O Novo Testamento não surgiu em um vácuo histórico de pensamento teológico e visões sobre o cosmos, a política e a natureza de Deus. Os autores dos documentos que, quase quatrocentos anos depois de terem sido escritos, foram agrupados em uma coleção que se tornou autoritativa para os cristãos, faziam parte de um ambiente de pensamentos e crenças que estavam em um fluxo continuo de desenvolvimento ligado ao passado. A forma mais visível dessa conexão com ideias anteriores é a relação entre as crenças que aparecem no Novo Testamento e as histórias do Antigo Testamento (ou Bíblia Hebraica).

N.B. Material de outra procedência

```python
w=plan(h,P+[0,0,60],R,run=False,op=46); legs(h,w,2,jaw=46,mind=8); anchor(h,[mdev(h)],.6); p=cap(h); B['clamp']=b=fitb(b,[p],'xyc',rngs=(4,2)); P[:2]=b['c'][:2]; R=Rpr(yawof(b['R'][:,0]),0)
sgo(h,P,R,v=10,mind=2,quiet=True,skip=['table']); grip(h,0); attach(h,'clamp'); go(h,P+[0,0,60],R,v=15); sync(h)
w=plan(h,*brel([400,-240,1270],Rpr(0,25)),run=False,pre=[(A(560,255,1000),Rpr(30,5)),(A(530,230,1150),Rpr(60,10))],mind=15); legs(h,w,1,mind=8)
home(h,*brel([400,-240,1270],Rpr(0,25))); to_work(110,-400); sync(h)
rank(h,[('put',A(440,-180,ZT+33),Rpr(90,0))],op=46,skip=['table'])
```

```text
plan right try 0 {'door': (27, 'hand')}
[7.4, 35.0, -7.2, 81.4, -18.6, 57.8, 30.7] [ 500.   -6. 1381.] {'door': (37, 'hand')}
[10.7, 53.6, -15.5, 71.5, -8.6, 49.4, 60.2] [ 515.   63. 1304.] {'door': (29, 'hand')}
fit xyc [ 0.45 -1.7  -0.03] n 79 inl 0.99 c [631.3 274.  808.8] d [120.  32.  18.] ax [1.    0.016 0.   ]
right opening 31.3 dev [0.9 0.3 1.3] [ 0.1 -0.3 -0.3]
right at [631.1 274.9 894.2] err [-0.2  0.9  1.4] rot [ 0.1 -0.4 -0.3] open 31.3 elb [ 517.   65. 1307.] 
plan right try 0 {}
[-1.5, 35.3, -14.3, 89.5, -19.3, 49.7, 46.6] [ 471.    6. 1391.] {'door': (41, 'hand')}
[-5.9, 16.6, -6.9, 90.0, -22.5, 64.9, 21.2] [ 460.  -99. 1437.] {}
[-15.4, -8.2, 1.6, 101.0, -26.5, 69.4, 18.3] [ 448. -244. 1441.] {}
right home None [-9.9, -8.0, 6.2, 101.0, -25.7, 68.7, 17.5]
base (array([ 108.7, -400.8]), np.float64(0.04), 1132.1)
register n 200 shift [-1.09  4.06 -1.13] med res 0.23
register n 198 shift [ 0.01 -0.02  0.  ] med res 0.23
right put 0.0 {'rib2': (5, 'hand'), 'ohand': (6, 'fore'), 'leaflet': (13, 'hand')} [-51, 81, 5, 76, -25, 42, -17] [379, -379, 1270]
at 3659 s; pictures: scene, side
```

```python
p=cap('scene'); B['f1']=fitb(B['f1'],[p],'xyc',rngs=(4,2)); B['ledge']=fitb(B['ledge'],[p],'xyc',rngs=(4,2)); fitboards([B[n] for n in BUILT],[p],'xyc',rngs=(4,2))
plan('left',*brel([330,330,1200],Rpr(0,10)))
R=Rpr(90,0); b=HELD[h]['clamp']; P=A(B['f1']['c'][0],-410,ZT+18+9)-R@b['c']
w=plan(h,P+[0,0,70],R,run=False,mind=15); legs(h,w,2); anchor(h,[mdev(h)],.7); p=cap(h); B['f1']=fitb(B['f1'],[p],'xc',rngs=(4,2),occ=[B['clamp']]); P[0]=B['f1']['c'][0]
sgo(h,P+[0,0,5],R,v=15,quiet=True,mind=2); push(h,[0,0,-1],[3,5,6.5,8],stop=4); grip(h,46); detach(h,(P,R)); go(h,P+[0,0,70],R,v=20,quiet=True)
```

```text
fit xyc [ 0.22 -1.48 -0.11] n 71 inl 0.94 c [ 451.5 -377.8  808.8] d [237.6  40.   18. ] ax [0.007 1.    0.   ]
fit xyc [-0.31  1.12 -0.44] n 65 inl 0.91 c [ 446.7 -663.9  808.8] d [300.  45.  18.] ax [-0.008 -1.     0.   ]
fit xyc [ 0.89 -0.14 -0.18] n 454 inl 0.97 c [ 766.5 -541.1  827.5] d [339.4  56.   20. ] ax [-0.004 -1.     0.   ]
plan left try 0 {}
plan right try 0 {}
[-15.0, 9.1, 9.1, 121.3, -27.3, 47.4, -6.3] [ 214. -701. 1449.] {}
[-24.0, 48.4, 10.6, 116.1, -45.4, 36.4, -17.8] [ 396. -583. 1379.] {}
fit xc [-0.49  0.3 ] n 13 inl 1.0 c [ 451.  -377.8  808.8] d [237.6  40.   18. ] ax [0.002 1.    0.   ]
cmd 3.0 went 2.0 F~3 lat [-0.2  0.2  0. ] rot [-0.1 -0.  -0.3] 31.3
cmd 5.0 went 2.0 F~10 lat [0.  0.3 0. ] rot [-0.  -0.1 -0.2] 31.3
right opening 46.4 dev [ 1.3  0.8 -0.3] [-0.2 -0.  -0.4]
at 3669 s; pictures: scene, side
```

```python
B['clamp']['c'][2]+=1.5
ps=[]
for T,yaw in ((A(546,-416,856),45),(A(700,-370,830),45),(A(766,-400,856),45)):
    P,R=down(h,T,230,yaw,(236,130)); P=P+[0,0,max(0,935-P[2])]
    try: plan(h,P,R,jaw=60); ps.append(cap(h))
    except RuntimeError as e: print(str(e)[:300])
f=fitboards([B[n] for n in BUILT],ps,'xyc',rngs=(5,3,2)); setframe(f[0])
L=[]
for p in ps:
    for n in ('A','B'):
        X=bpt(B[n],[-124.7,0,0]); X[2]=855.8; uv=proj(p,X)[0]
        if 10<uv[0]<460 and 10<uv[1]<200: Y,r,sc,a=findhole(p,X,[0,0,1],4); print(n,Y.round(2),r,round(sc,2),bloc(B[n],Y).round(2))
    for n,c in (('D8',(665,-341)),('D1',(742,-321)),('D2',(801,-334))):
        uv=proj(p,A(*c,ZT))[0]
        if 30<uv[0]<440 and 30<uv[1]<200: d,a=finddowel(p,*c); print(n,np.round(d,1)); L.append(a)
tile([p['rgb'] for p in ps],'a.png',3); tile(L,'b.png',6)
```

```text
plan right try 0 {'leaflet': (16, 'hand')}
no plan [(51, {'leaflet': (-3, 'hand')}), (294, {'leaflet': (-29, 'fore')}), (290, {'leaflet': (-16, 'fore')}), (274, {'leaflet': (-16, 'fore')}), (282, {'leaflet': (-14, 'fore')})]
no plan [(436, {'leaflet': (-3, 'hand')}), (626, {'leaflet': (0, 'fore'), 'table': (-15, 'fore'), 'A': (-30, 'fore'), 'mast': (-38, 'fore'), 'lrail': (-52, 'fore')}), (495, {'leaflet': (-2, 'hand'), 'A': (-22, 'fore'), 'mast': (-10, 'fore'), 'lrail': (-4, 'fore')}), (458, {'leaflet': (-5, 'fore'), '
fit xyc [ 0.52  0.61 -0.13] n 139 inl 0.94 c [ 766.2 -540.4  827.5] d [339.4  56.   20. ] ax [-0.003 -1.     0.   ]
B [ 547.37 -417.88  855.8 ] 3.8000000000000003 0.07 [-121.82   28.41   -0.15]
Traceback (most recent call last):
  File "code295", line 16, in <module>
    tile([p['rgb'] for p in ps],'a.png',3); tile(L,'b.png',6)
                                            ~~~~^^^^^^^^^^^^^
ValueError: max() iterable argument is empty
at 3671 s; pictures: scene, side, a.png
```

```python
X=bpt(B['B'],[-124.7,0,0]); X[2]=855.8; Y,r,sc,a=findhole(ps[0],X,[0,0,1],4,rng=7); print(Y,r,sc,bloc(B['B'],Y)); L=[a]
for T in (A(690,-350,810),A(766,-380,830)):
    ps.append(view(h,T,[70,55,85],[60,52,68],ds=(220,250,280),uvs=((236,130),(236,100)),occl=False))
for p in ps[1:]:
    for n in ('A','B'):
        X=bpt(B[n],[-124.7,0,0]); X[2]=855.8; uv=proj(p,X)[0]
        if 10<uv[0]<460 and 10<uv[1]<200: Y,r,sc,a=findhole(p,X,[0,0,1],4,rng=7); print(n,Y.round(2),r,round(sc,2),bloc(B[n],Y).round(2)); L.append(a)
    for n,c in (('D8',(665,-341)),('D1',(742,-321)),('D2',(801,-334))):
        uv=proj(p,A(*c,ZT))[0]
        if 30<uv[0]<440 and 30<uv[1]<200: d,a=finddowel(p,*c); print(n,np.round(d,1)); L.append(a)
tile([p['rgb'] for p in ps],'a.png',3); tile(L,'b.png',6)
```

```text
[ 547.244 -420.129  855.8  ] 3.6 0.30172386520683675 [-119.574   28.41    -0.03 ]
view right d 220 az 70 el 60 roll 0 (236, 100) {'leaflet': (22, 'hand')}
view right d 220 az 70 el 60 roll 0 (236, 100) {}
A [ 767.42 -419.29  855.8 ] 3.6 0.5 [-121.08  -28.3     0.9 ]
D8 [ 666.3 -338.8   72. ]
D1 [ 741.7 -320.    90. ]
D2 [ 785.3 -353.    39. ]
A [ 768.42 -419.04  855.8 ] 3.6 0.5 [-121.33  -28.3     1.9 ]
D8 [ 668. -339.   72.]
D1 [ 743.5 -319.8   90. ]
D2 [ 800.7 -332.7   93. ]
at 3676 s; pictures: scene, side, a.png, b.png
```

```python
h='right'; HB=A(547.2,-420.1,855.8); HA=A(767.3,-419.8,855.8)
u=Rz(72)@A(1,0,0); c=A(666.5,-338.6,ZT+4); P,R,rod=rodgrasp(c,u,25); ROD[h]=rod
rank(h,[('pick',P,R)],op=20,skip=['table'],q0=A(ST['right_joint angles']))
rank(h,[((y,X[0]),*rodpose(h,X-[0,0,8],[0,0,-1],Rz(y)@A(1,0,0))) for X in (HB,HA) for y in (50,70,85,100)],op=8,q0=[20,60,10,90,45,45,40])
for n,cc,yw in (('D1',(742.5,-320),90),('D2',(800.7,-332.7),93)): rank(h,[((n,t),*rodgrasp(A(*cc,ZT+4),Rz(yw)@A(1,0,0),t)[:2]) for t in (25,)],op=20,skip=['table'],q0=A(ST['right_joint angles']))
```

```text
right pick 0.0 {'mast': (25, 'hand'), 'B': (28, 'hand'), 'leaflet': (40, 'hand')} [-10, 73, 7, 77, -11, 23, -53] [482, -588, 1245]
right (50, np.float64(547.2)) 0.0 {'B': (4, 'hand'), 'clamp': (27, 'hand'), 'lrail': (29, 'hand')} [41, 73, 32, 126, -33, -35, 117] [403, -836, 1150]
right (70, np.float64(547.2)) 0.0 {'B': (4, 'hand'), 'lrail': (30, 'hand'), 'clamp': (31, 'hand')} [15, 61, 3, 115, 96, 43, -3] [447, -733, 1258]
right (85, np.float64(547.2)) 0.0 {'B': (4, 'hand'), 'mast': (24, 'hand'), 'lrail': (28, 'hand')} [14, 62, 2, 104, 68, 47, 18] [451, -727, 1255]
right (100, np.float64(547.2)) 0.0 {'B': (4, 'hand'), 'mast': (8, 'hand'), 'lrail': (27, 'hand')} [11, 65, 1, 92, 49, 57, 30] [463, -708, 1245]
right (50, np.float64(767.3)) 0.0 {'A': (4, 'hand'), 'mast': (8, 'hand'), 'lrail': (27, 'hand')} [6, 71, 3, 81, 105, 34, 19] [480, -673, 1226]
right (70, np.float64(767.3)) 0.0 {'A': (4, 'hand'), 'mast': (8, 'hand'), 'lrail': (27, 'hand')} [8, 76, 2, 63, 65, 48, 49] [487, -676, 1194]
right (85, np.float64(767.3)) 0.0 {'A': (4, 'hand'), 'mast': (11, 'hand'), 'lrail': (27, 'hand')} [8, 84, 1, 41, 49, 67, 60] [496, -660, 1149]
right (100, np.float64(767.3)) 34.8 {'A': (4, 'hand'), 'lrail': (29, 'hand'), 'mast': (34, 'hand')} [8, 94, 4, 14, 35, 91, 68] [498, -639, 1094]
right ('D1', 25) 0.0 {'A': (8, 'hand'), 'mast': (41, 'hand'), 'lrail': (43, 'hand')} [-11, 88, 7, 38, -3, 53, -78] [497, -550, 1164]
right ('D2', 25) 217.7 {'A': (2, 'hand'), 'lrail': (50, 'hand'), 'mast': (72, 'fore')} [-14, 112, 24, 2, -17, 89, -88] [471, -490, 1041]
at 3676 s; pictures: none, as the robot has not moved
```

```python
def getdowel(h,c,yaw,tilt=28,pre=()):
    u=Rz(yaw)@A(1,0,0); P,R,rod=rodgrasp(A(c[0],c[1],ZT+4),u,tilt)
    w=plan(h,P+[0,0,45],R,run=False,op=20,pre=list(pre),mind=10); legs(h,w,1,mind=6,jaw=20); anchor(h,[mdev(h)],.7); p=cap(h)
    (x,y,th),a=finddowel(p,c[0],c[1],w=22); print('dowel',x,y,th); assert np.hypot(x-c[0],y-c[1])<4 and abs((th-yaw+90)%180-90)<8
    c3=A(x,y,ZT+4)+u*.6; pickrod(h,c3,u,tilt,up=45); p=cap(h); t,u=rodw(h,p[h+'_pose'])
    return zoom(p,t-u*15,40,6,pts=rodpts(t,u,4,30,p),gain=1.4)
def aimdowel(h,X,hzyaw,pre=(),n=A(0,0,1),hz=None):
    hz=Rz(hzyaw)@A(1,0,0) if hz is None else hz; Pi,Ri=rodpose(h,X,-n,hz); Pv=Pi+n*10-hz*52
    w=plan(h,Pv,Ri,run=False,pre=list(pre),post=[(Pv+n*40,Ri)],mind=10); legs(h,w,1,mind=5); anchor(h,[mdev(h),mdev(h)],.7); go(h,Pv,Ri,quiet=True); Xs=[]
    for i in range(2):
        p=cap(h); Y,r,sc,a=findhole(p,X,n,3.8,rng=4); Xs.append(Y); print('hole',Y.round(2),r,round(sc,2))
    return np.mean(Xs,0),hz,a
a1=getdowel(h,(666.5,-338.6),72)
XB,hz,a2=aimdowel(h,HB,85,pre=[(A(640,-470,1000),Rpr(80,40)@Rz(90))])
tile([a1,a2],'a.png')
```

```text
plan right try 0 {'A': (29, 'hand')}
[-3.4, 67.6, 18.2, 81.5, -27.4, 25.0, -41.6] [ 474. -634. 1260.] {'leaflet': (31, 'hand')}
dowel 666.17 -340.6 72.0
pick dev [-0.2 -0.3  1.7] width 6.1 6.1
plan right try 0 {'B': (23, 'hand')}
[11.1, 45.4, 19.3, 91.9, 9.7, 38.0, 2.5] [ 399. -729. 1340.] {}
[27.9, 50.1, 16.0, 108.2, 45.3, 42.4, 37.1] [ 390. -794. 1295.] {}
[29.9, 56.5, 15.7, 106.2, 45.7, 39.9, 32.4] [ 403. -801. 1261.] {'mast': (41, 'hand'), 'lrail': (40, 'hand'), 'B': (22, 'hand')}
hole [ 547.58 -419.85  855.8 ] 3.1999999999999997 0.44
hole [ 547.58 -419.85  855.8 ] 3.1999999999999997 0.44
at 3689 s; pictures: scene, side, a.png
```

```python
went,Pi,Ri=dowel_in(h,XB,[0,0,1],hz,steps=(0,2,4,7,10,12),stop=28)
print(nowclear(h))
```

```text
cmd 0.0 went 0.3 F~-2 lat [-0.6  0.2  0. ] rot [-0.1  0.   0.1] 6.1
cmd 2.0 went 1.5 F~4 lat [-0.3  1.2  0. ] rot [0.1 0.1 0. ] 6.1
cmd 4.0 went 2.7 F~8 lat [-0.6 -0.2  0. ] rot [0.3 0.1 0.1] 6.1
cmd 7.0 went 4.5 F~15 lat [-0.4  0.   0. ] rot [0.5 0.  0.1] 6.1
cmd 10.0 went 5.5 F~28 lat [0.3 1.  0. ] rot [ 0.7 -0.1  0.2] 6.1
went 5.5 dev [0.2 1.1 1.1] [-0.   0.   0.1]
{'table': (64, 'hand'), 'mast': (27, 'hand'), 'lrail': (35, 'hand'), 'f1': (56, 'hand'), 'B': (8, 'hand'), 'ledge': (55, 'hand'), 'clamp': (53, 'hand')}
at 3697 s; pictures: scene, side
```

A continuidade entre essas duas coleções de escritos é bastante clara e conhecida.
Contudo, há algumas coisas no Novo Testamento que não são encontradas (pelo menos em sua forma mais completa e desenvolvida) no Antigo Testamento. Ideias como possessão demoníaca, exorcismo, batismo, expectativa do fim do mundo etc., parecem não ter uma relação tão imediata com os profetas, salmos e histórias da Bíblia Hebraica, e refletem um desenvolvimento muito avançado de temas que, se muito, aparecem apenas em seu estágio embrionário nos livros do Antigo Testamento. Essa impressão se dá pelo fato de que o fluxo de desenvolvimento do pensamento teológico do Antigo para o Novo Testamento está cortado por um espaço de vários séculos que é preenchido com uma literatura que não faz parte da Bíblia que a maioria das pessoas está acostumada a ler. Esses livros surgiram no período de tempo que liga os profetas do Antigo Testamento com os escritores do Novo Testamento, e apresentam uma teologia muito mais parecida com o que vemos nas epístolas e nos evangelhos: a literatura apocalíptica, com sua divisão entre demônios que dominam a Terra e anjos que trazem mensagens de Deus, sua narrativa de uma guerra cósmica entre Deus e o Diabo, sua visão sobre a opressão dos inimigos contra o povo escolhido e sua expectativa e esperança a respeito da iminente libertação de Deus, trazendo um reino de paz e vitória para a nação de Israel.
O objetivo deste pequeno livro é tornar o leitor consciente desse problema e chamar a atenção para a existência desse assunto que é de extrema importância para o entendimento do Novo Testamento. Eu não procuro forjar uma nova chave-hermenêutica para compreender a Bíblia. Este não é um exercício de teologia sistemática. O que busco aqui é uma breve contextualização histórica sobre um tema que permeava a mente daqueles que redigiram os documentos que foram canonizados tantos anos depois, na esperança de que algumas coisas ditas por esses autores sejam compreendidas em seu contexto histórico original.